Tinha uma coluna sobre tudo aquilo que eu quisesse escrever. Escrevia sobre futebol também, porque era aquilo que eu melhor conhecia e que provavelmente sabia melhor que todos os outros. Mas era mesmo o editor do jornal. Era um jornal semanário, que acabou por ser nomeado o melhor jornal universitário nos Estados Unidos, em universidades com menos de 4 mil estudantes. Vamos lá dizer que era uma segunda divisão do prêmio.
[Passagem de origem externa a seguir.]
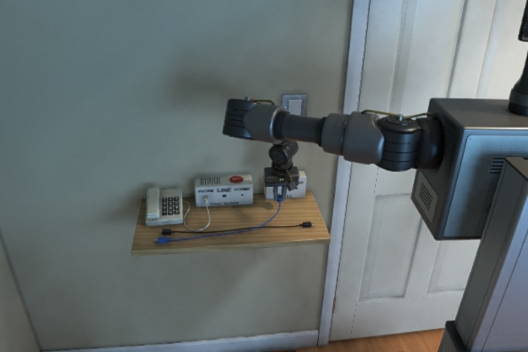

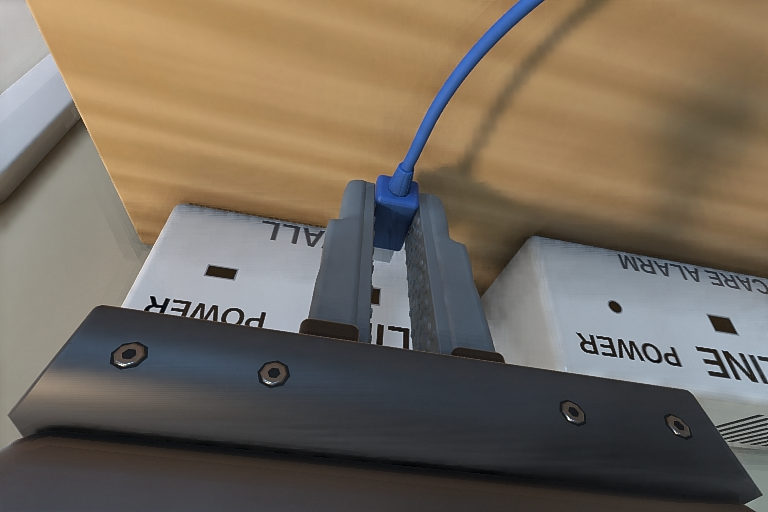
As grandes universidades tinham jornais diários mesmo e as mais pequenas tinham semanários. E isso foi importantíssimo pra minha carreira, porque não só estava eu a jogar futebol, mas ao mesmo tempo entrei no mundo da mídia. Eventualmente, entrei como correspondente para o Diário da Cidade, para escrever futebol.

Diário da Cidade, estamos a falar da cidade onde era a universidade?